You wouldn't think this guy would be a wizard of vast supernatural power. Maybe he's not. Does it matter if he believes he is?
     Errol Childress lives in filth, has an incestuous relationship with his mentally handicapped sister, and is warped in every possible way. Whether he actually possesses occult knowledge that connects him to the Yellow King is unimportant. Errol believes he does and is willing to act upon this information.

    Which is, perhaps the scariest possible result.

    Folks who desire to see something specific from the Cthulhu Mythos will be disappointed. Carcosa, depicted as a alien world in The King in Yellow, is treated as much as a state of mind as anything else in True Detective. The Yellow King is never referred to as Hastur or any of his other names. The closest we see to him is an altar dedicated to his evil.
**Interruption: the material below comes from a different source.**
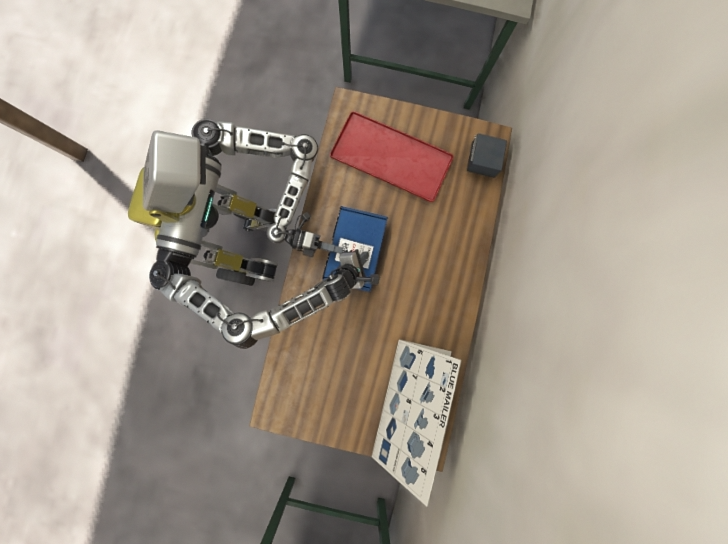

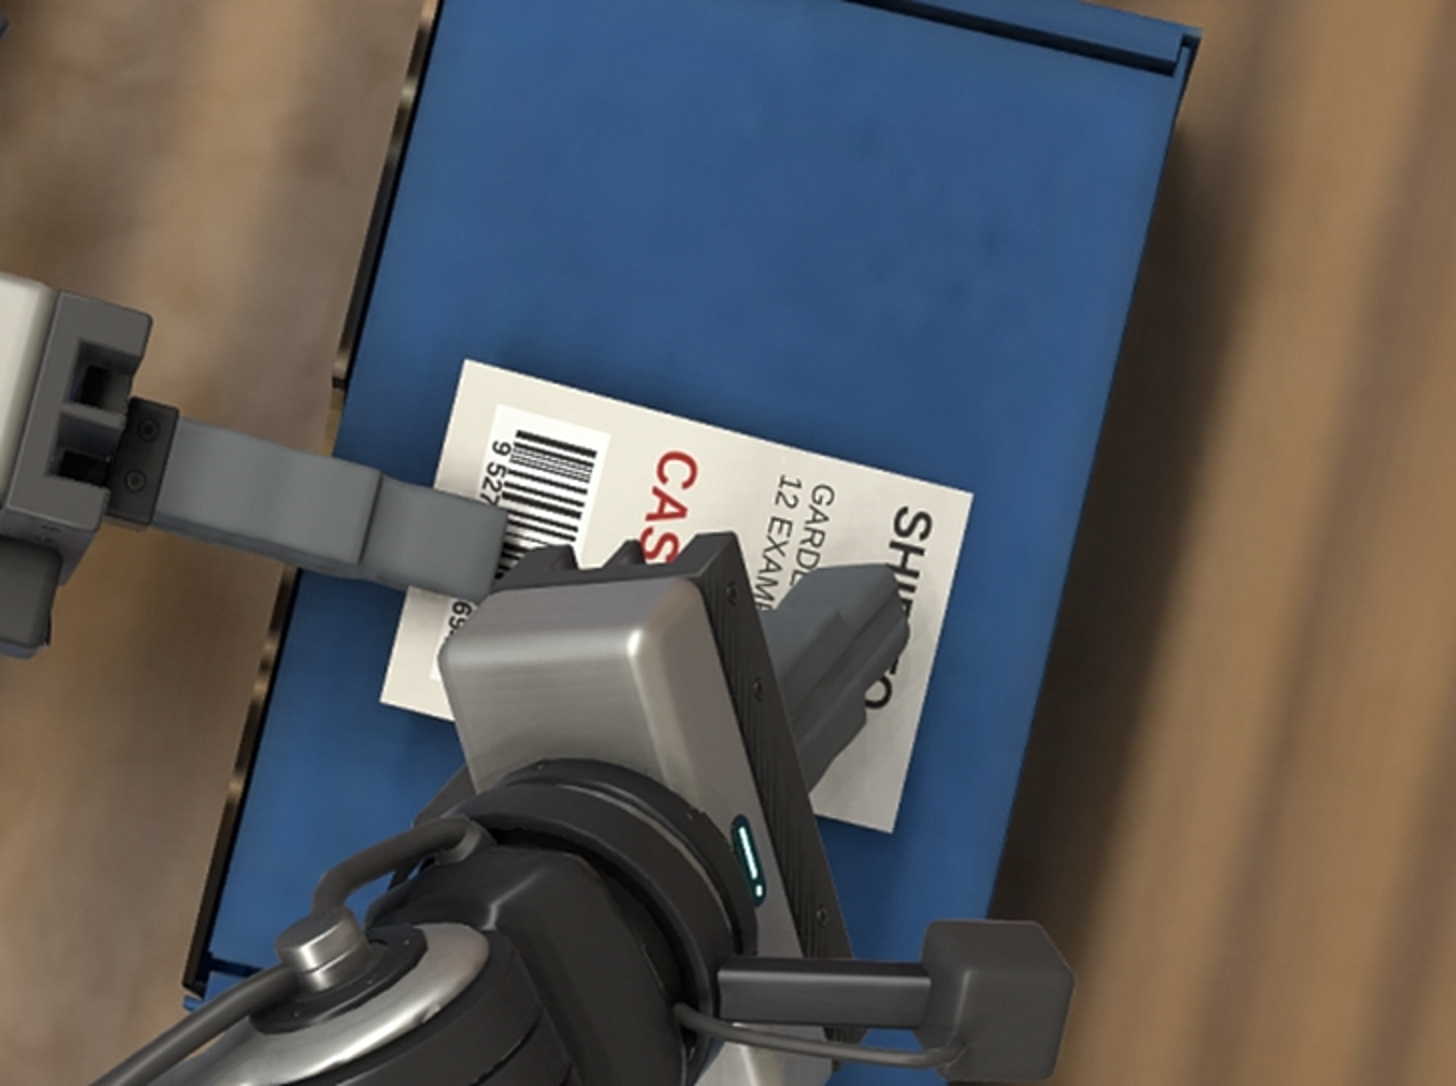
    We have a scene of what is possibly a gateway to Carcosa but it's just as likely to be in Rust Cohle's head. This is the way it should be, in my humble opinion, because the greatest horrors are only alluded to. Great Cthulhu, himself, is more effective as the "horror in clay" versus his skyscraper-tall self at the Call of Cthulhu's climax.
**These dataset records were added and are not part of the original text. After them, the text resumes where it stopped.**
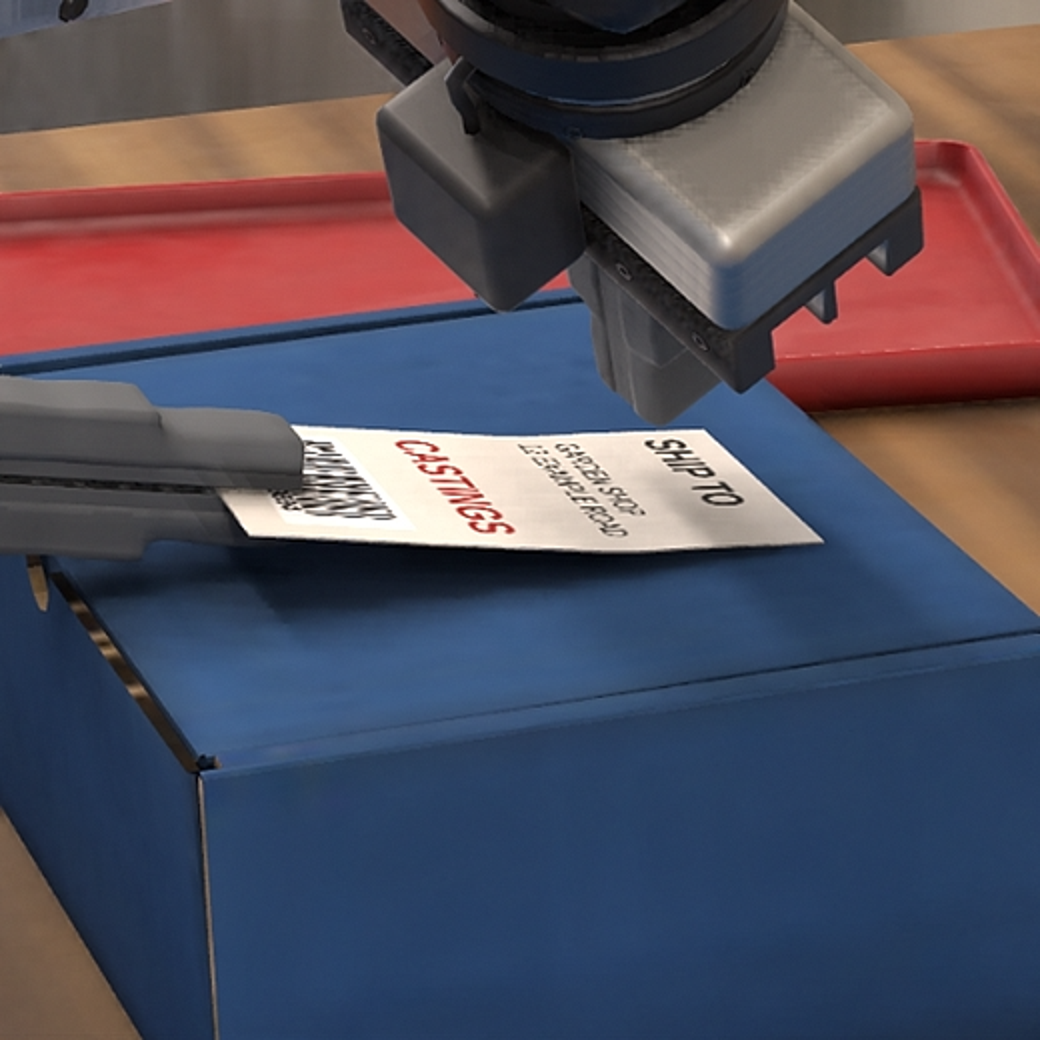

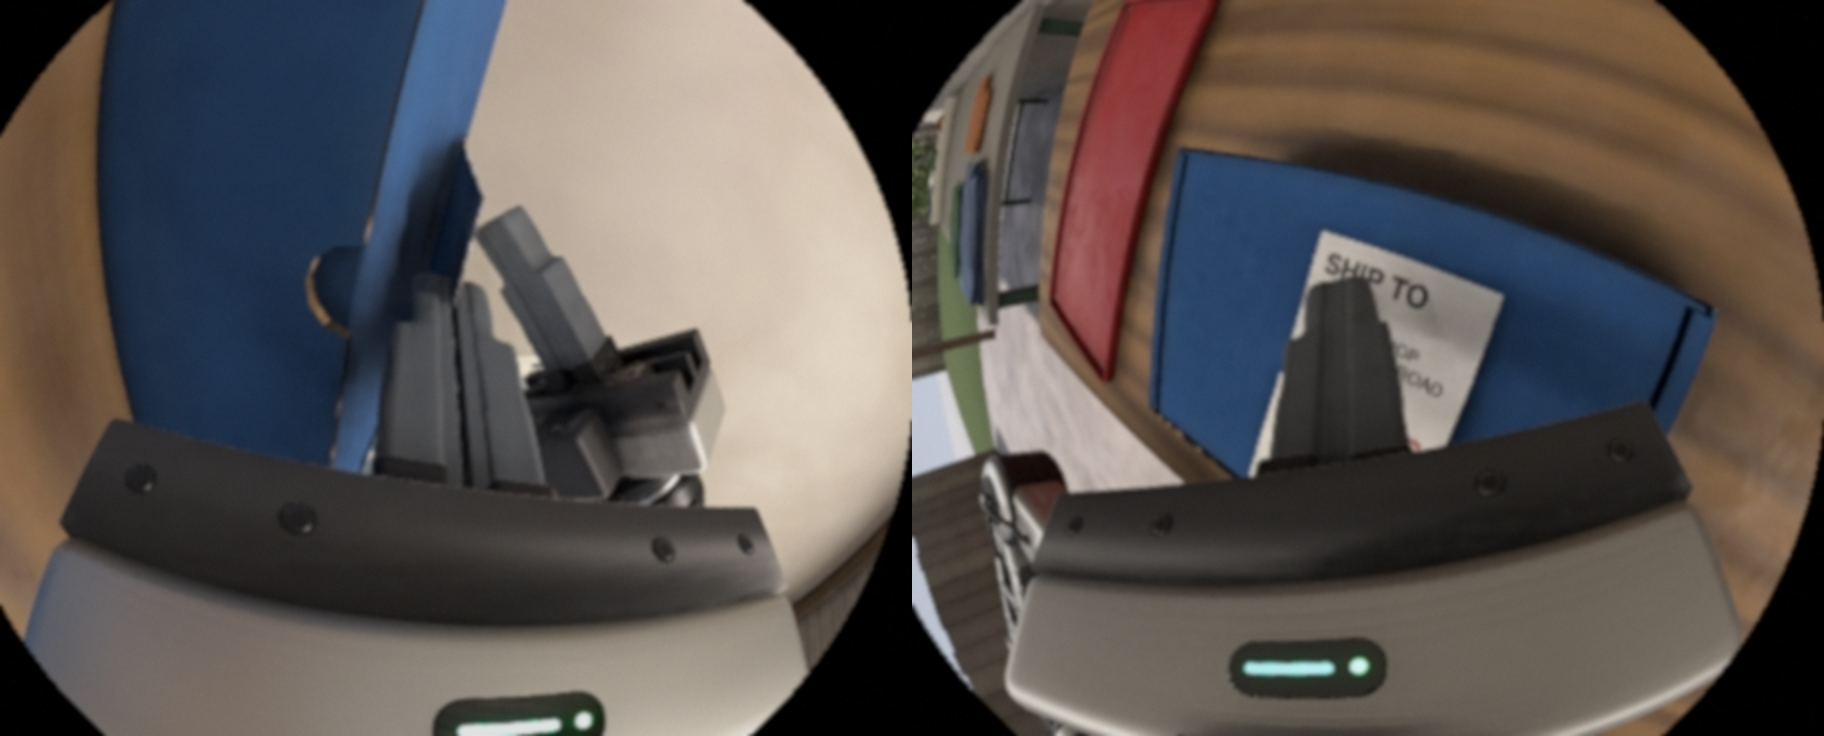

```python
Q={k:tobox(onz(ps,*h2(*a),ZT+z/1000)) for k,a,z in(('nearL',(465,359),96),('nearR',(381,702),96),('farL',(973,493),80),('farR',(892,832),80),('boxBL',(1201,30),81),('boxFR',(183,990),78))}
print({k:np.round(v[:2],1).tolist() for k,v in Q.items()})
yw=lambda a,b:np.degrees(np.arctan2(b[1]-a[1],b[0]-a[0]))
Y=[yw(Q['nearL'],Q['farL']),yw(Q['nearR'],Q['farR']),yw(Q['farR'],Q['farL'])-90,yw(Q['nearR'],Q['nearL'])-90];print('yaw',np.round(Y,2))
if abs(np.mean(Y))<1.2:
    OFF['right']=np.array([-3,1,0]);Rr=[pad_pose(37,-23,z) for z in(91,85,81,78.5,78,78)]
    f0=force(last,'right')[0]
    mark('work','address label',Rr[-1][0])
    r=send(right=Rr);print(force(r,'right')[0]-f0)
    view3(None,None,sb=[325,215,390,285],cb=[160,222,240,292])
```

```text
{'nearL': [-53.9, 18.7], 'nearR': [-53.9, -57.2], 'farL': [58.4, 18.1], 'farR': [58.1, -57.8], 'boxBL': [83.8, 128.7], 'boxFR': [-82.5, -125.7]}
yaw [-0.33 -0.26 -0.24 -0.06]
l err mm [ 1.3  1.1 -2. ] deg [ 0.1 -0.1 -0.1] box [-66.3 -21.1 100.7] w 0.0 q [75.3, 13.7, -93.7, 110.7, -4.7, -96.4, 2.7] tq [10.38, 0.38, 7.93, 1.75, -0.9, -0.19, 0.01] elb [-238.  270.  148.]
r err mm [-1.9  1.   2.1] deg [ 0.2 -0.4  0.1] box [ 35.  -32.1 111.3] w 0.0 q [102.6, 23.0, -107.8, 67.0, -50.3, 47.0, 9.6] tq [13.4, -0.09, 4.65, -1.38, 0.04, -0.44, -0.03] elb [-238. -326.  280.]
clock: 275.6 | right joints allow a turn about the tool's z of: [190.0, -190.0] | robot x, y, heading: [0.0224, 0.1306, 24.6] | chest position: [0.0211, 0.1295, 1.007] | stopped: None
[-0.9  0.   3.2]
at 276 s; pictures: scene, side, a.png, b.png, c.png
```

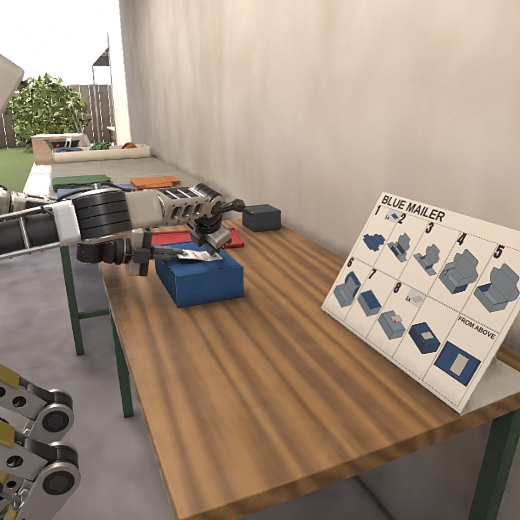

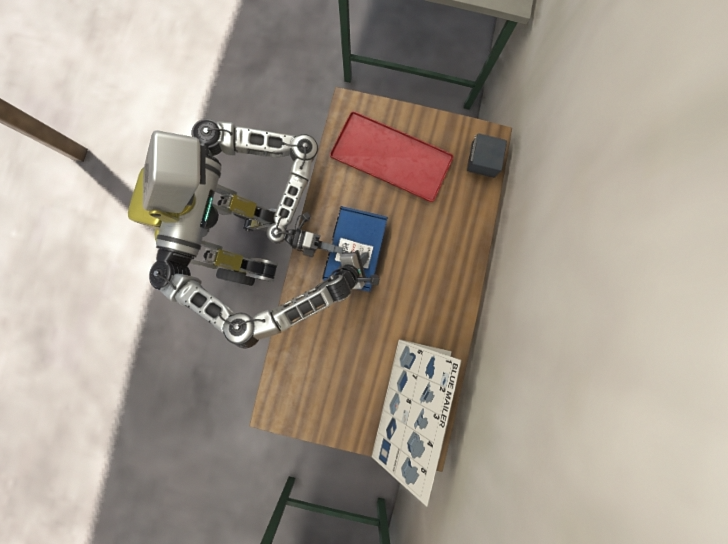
    Perhaps the most Lovecraftian element of all is also where True Detective subverts itself. A great deal of the horror to the Cthulhu Mythos is the revelation of the universe's meaninglessness. One of the main characters has this philosophy from the beginning and it's actually an attempt to comfort himself. Because if nothing has meaning, nothing is of importance.

    Whereas Hart's "meaning" to reality is something he doesn't take any comfort in because he can't commit to it. The show also makes allusions to religion as stories told to children and lies we tell ourselves. The ending of the show where Rust Cohle finds "meaning" to his life may speak of him adopting a (possibly) false worldview or embracing the true meaninglessness he'd only been fooling himself into believing.

    I'm rather fond of the show's ending for this as well. While Errol Childress is defeated and his "ascension" plan foiled, whether it was real or not, the cult itself remains undefeated. It may only be a five-man-band of which only a single survivor remains but the true scope of its activities remains concealed from the public. Like even "successful" Lovecraftian heroes, the 'True Detectives' strike only a symbolic blow against the evil around them.

    Perhaps that is enough.

    In conclusion, True Detective is an extremely Lovecraftian show and one I'd recommend to any fans of the genre.